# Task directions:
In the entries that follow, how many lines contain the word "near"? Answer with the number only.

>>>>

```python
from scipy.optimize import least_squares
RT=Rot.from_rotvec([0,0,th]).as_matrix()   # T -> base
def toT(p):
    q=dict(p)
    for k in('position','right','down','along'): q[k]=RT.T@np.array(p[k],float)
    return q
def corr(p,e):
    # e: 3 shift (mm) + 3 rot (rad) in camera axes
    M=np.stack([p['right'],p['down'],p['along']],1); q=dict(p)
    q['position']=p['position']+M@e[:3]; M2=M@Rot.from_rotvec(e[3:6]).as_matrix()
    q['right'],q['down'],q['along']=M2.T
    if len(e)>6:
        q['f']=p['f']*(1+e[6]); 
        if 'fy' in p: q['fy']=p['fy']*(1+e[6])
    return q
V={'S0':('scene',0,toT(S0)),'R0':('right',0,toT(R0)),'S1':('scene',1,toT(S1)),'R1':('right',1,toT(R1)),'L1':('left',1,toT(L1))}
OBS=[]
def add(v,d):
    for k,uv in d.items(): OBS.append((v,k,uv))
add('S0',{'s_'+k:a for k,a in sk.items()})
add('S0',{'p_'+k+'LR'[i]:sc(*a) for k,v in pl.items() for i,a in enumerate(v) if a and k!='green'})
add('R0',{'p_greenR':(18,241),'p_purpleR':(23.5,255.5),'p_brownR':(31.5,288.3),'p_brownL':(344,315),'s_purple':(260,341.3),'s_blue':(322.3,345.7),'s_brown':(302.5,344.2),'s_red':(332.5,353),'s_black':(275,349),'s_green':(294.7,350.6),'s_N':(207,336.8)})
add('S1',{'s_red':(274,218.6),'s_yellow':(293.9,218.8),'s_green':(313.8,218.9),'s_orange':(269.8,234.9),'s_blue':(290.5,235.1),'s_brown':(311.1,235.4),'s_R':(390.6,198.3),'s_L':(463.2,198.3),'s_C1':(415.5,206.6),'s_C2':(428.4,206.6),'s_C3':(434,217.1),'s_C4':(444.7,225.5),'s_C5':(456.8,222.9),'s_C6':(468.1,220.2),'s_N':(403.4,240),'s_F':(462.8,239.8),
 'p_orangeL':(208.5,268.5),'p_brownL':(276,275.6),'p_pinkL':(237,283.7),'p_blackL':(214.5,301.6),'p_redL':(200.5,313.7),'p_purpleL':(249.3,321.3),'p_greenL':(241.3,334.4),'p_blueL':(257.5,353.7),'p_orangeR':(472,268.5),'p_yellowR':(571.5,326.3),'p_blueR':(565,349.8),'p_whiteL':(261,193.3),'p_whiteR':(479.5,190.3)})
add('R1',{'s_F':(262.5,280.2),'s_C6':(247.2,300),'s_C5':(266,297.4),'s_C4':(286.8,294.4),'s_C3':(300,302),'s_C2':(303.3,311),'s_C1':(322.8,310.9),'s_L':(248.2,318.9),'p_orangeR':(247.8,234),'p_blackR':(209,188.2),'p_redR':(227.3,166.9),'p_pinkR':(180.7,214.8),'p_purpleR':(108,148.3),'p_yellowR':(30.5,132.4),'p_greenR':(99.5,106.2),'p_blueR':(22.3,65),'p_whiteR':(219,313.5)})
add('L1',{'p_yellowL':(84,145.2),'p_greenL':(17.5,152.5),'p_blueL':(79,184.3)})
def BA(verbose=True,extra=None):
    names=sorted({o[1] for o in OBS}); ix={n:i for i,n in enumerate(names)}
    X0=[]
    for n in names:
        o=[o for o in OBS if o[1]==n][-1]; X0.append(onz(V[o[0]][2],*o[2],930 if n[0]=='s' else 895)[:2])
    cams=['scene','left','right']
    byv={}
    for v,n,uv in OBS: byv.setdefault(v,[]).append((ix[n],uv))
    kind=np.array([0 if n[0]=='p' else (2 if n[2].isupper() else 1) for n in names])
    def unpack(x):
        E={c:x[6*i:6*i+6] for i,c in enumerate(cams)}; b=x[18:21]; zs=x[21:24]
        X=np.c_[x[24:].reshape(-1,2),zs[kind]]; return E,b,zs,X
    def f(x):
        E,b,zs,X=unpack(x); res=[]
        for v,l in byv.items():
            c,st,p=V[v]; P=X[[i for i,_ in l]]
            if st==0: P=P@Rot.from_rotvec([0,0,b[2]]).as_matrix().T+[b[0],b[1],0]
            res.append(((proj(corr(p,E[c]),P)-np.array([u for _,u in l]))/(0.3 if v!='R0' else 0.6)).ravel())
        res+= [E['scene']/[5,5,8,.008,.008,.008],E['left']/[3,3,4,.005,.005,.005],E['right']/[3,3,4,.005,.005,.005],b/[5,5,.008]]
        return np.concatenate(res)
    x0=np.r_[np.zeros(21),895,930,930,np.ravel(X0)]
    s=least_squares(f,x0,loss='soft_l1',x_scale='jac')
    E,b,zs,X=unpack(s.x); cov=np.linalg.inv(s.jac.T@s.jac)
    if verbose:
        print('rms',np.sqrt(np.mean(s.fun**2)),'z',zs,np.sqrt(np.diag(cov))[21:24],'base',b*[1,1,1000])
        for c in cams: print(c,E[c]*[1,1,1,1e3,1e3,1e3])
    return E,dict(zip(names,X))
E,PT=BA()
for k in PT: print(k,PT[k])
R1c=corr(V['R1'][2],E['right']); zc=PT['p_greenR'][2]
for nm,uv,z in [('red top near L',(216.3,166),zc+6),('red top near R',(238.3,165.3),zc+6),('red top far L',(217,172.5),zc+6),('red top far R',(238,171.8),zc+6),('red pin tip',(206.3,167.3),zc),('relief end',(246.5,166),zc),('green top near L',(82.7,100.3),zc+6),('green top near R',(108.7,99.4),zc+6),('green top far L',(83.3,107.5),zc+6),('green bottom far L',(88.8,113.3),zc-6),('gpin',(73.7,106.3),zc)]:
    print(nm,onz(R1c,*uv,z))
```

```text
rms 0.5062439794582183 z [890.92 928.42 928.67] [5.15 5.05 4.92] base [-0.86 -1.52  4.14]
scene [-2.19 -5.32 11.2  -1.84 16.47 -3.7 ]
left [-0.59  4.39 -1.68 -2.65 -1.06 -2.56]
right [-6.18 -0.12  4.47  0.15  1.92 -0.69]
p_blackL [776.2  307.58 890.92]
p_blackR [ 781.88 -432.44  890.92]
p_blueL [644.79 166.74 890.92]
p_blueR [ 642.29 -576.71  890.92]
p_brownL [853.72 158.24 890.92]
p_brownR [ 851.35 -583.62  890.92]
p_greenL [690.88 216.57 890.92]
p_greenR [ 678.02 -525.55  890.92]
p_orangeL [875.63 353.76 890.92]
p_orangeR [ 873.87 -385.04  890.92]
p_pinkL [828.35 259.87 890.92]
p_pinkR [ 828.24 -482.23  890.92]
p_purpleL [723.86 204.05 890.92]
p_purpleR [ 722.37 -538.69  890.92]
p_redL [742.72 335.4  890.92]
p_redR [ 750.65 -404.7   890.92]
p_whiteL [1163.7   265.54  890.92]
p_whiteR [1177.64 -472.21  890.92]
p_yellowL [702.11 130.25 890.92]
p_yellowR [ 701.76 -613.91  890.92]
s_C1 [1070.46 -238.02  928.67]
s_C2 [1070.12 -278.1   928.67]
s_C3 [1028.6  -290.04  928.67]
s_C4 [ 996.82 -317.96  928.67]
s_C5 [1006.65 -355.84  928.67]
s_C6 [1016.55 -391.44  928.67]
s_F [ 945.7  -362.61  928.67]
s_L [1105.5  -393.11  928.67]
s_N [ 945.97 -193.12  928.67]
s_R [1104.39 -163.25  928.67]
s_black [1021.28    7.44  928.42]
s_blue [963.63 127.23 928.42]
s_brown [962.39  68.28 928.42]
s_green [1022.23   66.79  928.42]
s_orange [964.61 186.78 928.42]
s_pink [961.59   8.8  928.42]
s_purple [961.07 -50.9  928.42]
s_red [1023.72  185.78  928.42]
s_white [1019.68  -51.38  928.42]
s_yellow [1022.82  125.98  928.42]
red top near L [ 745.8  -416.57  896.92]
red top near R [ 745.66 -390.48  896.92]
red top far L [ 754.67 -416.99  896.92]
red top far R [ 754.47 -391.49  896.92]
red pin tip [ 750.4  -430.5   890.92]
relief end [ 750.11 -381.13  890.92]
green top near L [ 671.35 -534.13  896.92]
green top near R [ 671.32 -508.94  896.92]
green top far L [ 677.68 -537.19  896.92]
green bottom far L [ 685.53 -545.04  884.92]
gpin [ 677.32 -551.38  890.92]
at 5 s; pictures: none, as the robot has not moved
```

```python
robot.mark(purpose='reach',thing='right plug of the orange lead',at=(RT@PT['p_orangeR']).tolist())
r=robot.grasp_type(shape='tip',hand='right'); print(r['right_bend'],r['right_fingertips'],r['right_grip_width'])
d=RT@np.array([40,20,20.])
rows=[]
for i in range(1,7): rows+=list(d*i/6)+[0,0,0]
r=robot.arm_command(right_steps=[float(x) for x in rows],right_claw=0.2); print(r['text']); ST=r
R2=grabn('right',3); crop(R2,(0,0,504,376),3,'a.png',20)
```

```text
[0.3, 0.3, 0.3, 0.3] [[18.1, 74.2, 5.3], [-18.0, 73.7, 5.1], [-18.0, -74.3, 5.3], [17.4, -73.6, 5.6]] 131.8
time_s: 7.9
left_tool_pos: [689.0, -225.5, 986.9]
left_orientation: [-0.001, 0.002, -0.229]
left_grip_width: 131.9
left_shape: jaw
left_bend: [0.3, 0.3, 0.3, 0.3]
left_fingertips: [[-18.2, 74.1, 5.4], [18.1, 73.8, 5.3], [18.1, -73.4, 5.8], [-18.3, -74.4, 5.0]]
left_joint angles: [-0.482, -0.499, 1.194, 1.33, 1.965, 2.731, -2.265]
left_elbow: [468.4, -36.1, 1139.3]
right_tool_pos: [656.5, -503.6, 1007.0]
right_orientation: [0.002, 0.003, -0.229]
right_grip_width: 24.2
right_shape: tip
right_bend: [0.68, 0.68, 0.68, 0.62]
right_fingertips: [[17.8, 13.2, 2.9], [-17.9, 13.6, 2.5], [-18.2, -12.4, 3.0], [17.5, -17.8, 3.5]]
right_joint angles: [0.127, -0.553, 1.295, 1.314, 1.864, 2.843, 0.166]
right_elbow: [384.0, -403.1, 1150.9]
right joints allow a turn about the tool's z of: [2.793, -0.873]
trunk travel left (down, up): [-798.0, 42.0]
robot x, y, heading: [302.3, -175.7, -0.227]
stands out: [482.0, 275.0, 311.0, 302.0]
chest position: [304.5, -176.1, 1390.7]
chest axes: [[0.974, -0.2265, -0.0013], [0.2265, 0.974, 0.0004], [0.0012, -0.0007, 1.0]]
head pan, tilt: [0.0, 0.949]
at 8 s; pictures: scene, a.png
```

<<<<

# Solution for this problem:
5